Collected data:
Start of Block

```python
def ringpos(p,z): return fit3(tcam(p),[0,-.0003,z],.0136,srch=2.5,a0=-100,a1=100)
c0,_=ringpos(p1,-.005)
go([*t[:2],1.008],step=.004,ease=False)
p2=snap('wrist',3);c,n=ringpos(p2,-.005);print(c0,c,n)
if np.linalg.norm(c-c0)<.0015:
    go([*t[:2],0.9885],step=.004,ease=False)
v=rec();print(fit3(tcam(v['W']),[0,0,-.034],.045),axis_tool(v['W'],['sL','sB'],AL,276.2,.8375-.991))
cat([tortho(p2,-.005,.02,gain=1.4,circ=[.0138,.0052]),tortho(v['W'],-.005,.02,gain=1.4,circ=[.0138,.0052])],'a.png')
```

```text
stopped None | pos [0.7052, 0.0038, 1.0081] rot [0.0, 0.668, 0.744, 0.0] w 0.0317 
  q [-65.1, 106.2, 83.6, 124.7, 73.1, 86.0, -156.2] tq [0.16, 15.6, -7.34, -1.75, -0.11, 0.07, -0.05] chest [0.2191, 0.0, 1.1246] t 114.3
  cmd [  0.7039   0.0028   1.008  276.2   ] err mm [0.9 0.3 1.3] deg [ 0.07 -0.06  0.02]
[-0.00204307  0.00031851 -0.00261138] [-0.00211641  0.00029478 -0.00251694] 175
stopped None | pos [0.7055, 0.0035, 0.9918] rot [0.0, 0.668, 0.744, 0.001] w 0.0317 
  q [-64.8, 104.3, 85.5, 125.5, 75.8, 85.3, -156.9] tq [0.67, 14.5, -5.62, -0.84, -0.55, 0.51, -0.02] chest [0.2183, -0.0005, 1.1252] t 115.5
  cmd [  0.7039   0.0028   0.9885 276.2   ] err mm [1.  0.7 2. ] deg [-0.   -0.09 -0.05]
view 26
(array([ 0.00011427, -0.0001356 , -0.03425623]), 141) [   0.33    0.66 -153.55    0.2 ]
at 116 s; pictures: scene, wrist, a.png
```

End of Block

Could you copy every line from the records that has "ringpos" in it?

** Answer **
def ringpos(p,z): return fit3(tcam(p),[0,-.0003,z],.0136,srch=2.5,a0=-100,a1=100)
c0,_=ringpos(p1,-.005)
p2=snap('wrist',3);c,n=ringpos(p2,-.005);print(c0,c,n)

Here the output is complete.